Erstellt am 25. November 2015, 11:58

von Bettina Eder

Kampagne: 16 Tage gegen Gewalt. Am 25. November ist der Tag gegen Gewalt gegenüber Frauen. Seit 2004 bietet das Frauenhaus Eisenstadt Schutz.

Engagiert. Mit dem Internationalen Tag am Mittwoch startet nun auch die Kampagne »16 Tage gegen Gewalt an Frauen« - diese wird auch von Margit Plainer, Maria Rösslhumer, Sonja Platzer und Isabel Bernhardt (v.l.) vom Verein »Die Treppe« bzw. dem Frauenhaus Eisenstadt unterstützt.  |  NOEN, Eder

Jede fünfte Frau in Österreich ist zumindest einmal in ihrem Leben von Gewalt in ihrem direkten Umfeld betroffen – der Gedenk- und Aktionstag zur Bekämpfung von Diskriminierung und Gewalt jeder Form gegenüber Frauen und Mädchen wird deswegen jährlich am 25. November begangen.

Studien: Jeder Frau kann Gewalt widerfahren

Viele Frauen suchen Schutz und Unterstützung, die sie im Burgenland etwa im Frauenhaus in Eisenstadt finden, das 2004 eröffnet wurde. „2015 fanden bereits 33 Frauen und 25 Kinder Schutz und Unterkunft bei uns“, so die Vorsitzende des Trägervereins „Die Treppe“, Gabriele Arenberger. Gleichzeitig können bis zu zehn Frauen mit ihren Kindern, die von häuslicher Gewalt betroffen sind, untergebracht werden.

Studienergebnisse machen deutlich, dass jeder Frau – unabhängig ihrer Bildung, ihres sozialen Status oder ihrer Herkunft – Gewalt widerfahren kann.

„Oftmals sind es die Einrichtungen des Gesundheitswesens, welche die ersten Anlaufstellen für Opfer von geschlechtsbasierender Gewalt sind. Aus diesem Grund kommt dem Gesundheitssystem in Europa, aber auch in Österreich eine wesentliche Schlüsselrolle bei der Identifizierung und Versorgung von Frauen aus häuslicher Gewalt zu“, so Arenberger weiter.

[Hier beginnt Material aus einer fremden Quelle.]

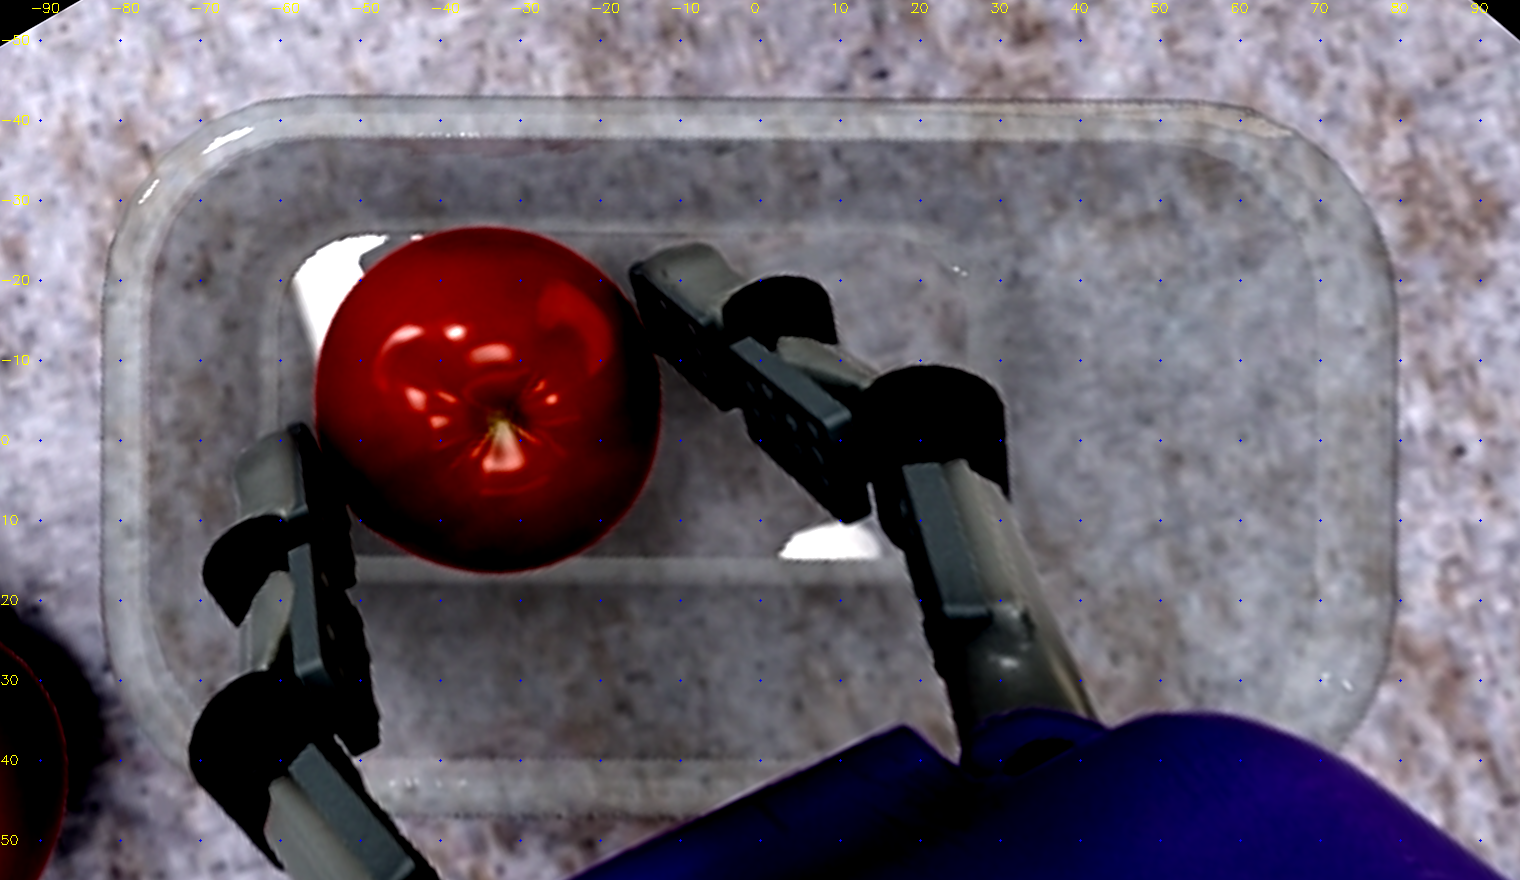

Diese wichtige Stellung, die die Einrichtungen des Gesundheitswesens wie Ärzte oder Spitäler einnehmen, muss zur Unterstützung für Frauen aus häuslicher Gewalt und deren Kindern genutzt werden. Aus diesem Grund hat das Frauenhaus Burgenland mit dem Krankenhaus der Barmherzigen Brüder eine Kooperation im Kampf für den Opferschutz ins Leben gerufen.

Aufenthalt: „Neue Perspektiven werden entwickelt“

Im Frauenhaus arbeiten mehrere Sozialarbeiterinnen, die sich um die vor allem um die Psyche der Frauen und Kinder, die meist aus einer Akutsituation, die eine Krisenintervention erforderlich macht, aus dort Schutz suchen.

„Während des Frauenhausaufenthaltes finden kontinuierlich intensive Einzelgespräche mit den Klientinnen statt. Erlebte Gewalterfahrungen werden verbalisiert, neue Perspektiven entwickelt und an deren Umsetzung gearbeitet“, schildert eine Betreuerin.

Zusätzlich konnten 21 Frauen mittels ambulanter Betreuungen und 111 Frauen über Telefon beraten und unterstützt werden, zieht „Die Treppe“ weiter Bilanz.